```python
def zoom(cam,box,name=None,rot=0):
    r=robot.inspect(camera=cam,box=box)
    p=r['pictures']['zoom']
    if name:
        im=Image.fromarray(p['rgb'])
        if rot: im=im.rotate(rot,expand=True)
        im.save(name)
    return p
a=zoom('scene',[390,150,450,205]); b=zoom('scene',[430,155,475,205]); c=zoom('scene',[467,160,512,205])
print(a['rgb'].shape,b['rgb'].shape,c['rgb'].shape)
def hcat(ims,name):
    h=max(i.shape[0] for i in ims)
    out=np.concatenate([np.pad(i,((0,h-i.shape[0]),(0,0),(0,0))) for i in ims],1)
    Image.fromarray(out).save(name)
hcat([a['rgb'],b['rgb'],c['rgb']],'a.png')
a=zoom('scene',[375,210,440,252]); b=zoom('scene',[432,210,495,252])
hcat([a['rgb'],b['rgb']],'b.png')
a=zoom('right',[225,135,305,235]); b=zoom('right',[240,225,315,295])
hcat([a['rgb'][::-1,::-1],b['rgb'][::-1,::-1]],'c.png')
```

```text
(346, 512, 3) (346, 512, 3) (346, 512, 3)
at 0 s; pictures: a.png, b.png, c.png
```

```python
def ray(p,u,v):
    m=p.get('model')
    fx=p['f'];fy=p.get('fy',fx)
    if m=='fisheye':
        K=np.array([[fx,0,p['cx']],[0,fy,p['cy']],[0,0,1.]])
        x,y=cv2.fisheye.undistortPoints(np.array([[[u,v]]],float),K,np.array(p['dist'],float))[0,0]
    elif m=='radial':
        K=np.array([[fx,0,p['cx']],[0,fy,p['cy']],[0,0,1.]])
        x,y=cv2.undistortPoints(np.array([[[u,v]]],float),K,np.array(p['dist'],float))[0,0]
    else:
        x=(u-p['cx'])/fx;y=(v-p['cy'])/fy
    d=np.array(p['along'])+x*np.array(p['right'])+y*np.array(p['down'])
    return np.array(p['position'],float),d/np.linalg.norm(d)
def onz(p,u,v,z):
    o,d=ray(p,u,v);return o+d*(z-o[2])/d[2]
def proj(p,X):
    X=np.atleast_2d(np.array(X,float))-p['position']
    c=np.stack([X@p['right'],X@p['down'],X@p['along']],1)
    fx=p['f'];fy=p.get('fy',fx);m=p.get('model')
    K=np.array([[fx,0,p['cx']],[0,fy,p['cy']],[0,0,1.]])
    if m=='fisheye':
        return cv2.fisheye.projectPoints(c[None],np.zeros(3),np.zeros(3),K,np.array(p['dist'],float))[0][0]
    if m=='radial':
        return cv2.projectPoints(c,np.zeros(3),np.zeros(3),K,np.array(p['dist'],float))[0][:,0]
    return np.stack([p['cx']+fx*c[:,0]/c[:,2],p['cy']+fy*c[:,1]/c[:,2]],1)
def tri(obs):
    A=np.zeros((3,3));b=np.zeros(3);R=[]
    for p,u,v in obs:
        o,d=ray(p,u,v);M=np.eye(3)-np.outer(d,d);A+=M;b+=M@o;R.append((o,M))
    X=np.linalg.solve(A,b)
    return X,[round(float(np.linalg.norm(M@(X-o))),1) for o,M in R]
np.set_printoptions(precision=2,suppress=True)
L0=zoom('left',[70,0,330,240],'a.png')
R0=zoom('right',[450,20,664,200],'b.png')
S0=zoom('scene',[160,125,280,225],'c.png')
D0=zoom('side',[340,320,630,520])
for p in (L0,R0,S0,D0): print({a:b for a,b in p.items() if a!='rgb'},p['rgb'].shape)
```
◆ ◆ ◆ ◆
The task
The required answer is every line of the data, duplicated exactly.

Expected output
```python
def zoom(cam,box,name=None,rot=0):
    r=robot.inspect(camera=cam,box=box)
    p=r['pictures']['zoom']
    if name:
        im=Image.fromarray(p['rgb'])
        if rot: im=im.rotate(rot,expand=True)
        im.save(name)
    return p
a=zoom('scene',[390,150,450,205]); b=zoom('scene',[430,155,475,205]); c=zoom('scene',[467,160,512,205])
print(a['rgb'].shape,b['rgb'].shape,c['rgb'].shape)
def hcat(ims,name):
    h=max(i.shape[0] for i in ims)
    out=np.concatenate([np.pad(i,((0,h-i.shape[0]),(0,0),(0,0))) for i in ims],1)
    Image.fromarray(out).save(name)
hcat([a['rgb'],b['rgb'],c['rgb']],'a.png')
a=zoom('scene',[375,210,440,252]); b=zoom('scene',[432,210,495,252])
hcat([a['rgb'],b['rgb']],'b.png')
a=zoom('right',[225,135,305,235]); b=zoom('right',[240,225,315,295])
hcat([a['rgb'][::-1,::-1],b['rgb'][::-1,::-1]],'c.png')
```

```text
(346, 512, 3) (346, 512, 3) (346, 512, 3)
at 0 s; pictures: a.png, b.png, c.png
```

```python
def ray(p,u,v):
    m=p.get('model')
    fx=p['f'];fy=p.get('fy',fx)
    if m=='fisheye':
        K=np.array([[fx,0,p['cx']],[0,fy,p['cy']],[0,0,1.]])
        x,y=cv2.fisheye.undistortPoints(np.array([[[u,v]]],float),K,np.array(p['dist'],float))[0,0]
    elif m=='radial':
        K=np.array([[fx,0,p['cx']],[0,fy,p['cy']],[0,0,1.]])
        x,y=cv2.undistortPoints(np.array([[[u,v]]],float),K,np.array(p['dist'],float))[0,0]
    else:
        x=(u-p['cx'])/fx;y=(v-p['cy'])/fy
    d=np.array(p['along'])+x*np.array(p['right'])+y*np.array(p['down'])
    return np.array(p['position'],float),d/np.linalg.norm(d)
def onz(p,u,v,z):
    o,d=ray(p,u,v);return o+d*(z-o[2])/d[2]
def proj(p,X):
    X=np.atleast_2d(np.array(X,float))-p['position']
    c=np.stack([X@p['right'],X@p['down'],X@p['along']],1)
    fx=p['f'];fy=p.get('fy',fx);m=p.get('model')
    K=np.array([[fx,0,p['cx']],[0,fy,p['cy']],[0,0,1.]])
    if m=='fisheye':
        return cv2.fisheye.projectPoints(c[None],np.zeros(3),np.zeros(3),K,np.array(p['dist'],float))[0][0]
    if m=='radial':
        return cv2.projectPoints(c,np.zeros(3),np.zeros(3),K,np.array(p['dist'],float))[0][:,0]
    return np.stack([p['cx']+fx*c[:,0]/c[:,2],p['cy']+fy*c[:,1]/c[:,2]],1)
def tri(obs):
    A=np.zeros((3,3));b=np.zeros(3);R=[]
    for p,u,v in obs:
        o,d=ray(p,u,v);M=np.eye(3)-np.outer(d,d);A+=M;b+=M@o;R.append((o,M))
    X=np.linalg.solve(A,b)
    return X,[round(float(np.linalg.norm(M@(X-o))),1) for o,M in R]
np.set_printoptions(precision=2,suppress=True)
L0=zoom('left',[70,0,330,240],'a.png')
R0=zoom('right',[450,20,664,200],'b.png')
S0=zoom('scene',[160,125,280,225],'c.png')
D0=zoom('side',[340,320,630,520])
for p in (L0,R0,S0,D0): print({a:b for a,b in p.items() if a!='rgb'},p['rgb'].shape)
```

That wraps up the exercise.